Josh Strife Hayes cut a new MMO video yesterday, this one on Secret World.
What's good to take note of here is the following:
- They saw that their original vision wasn't working, so they changed course.
- They still failed to stick the landing on the revision.
Credit to the team for cutting their losses on the pure MMO version of the game as soon as that was apparent. "Fail faster" has a prequesite, and that's the ability to recover from failure, which can be easier to do if you notice it early and move swiftly to ameliorate losses, which is why that catchphrase became a thing. The thing that trips people up, however, is that failing faster is not just about avoiding self-inflicted harm.
The full expression of using failure as a teacher is that you have to learn from the failure, and that means being able to accurately identify what went wrong, how it went wrong, and then correctly rectify that error before trying again. This is where they screwed up.
Sure, leaning into the reality that most MMOs other than the biggest one is going to be a mostly-single player experience is good. Not taking the time to ensure that this shift in player experience plays out properly is a sign that the core reason for the original failure--the inability to address the full matter of the project properly, checking off every last detail to ensure that the machine worked as intended--which is what led this company to abandon this game for all intents and purposes.

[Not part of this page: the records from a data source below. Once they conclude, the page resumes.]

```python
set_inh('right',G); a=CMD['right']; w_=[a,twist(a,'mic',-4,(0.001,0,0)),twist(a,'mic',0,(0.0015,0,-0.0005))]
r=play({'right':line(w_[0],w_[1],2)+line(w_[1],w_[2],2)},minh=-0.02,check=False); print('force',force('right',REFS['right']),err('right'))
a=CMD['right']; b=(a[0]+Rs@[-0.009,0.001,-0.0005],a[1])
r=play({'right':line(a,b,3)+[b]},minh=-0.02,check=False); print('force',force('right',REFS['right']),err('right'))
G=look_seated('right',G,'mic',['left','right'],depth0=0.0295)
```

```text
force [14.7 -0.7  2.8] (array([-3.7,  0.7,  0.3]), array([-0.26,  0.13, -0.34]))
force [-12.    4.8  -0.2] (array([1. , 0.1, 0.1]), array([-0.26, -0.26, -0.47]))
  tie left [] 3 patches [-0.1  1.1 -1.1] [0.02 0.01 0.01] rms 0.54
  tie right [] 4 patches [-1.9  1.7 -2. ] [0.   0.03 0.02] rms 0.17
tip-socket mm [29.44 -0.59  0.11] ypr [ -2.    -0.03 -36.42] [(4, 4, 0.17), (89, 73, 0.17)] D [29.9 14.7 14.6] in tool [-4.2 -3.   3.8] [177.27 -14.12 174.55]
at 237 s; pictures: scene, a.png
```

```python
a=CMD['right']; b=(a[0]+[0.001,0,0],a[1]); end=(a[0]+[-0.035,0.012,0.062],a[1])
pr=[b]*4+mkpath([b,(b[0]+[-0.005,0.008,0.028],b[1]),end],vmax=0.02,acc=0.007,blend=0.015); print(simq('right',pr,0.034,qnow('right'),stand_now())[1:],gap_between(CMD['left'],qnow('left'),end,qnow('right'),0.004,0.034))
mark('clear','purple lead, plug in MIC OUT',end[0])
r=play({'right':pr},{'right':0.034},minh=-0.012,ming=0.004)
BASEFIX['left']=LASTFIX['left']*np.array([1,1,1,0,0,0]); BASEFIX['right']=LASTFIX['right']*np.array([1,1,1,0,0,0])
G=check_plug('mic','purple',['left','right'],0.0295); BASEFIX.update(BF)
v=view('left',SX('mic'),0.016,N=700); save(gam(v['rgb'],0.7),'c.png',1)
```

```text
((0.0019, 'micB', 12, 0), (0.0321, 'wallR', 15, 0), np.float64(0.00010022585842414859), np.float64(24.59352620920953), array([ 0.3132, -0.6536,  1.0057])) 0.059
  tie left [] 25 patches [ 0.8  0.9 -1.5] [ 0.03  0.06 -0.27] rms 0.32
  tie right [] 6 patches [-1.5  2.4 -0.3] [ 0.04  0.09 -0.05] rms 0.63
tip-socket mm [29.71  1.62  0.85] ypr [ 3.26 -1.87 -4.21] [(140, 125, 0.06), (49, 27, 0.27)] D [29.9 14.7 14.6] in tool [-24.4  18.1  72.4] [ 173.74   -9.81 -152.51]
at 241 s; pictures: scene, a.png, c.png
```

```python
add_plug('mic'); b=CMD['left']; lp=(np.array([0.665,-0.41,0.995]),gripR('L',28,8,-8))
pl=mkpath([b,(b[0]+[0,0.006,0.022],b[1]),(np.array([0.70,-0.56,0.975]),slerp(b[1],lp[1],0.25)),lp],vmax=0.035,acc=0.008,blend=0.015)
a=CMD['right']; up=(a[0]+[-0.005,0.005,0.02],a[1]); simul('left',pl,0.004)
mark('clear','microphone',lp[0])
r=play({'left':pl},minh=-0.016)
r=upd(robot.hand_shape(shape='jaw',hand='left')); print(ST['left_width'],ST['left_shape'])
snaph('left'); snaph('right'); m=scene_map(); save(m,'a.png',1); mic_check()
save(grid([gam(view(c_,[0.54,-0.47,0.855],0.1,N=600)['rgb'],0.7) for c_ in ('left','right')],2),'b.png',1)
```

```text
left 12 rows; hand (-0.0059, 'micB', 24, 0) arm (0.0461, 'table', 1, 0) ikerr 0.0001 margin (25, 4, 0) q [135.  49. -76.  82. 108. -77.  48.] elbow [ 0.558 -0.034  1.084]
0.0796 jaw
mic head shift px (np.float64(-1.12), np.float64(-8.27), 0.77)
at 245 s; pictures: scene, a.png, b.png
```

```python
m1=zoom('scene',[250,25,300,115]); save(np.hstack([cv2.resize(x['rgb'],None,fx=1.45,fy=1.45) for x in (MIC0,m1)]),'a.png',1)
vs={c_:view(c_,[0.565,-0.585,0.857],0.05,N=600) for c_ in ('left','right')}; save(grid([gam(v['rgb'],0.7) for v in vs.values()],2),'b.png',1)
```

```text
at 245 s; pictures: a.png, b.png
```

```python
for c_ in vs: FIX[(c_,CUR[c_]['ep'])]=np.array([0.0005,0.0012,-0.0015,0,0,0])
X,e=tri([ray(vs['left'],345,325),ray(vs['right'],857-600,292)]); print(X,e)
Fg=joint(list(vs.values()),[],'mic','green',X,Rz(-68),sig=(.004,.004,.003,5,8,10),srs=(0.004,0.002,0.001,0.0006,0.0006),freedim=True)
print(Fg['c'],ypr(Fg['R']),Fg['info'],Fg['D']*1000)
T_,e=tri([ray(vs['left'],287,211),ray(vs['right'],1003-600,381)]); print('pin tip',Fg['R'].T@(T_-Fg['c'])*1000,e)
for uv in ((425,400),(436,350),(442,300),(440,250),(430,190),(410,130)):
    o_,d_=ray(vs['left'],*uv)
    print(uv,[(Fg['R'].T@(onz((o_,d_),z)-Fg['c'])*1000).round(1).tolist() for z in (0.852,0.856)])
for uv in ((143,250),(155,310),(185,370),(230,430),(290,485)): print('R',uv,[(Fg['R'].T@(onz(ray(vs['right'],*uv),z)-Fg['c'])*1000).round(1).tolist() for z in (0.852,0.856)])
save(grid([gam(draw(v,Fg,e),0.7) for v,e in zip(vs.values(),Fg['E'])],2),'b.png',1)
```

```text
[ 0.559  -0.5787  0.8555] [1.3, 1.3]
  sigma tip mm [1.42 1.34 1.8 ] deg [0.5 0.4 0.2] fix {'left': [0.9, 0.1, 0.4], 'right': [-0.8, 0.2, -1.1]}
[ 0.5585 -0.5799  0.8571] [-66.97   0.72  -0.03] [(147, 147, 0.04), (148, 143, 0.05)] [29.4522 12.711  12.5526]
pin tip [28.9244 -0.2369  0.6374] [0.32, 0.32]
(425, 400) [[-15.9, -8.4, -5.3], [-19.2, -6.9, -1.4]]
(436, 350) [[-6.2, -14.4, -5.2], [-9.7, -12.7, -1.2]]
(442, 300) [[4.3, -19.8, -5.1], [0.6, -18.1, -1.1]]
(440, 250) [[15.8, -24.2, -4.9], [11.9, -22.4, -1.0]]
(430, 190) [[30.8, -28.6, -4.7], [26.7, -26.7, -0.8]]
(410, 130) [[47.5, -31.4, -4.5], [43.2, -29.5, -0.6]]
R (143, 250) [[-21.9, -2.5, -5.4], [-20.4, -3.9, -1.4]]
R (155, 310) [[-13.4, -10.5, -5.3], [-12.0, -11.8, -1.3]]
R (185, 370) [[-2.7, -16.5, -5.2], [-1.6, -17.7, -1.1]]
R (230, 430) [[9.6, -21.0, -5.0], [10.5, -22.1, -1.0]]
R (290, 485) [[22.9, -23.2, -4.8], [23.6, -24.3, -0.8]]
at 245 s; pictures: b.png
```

Yes, this is an abandoned game. It may be available on Steam, but that's some long-tail bullshit; you're never getting the proper attention that games like this require to thrive, and this lack of care will gnaw at you until you crash one time too many and decide "Fuck this for a game of Soldiers" and go play a game made by people that care- like Final Fantasy XIV.
Care matters. Show and it be rewarded.
And you'll see this in every game that disappoints you. The publisher does not care. Maybe the designer doesn't care also. This lack of care translates to a lack of attention, either out of contempt directly or (for publisher-level contempt) refusing to afford the resources required to make it properly.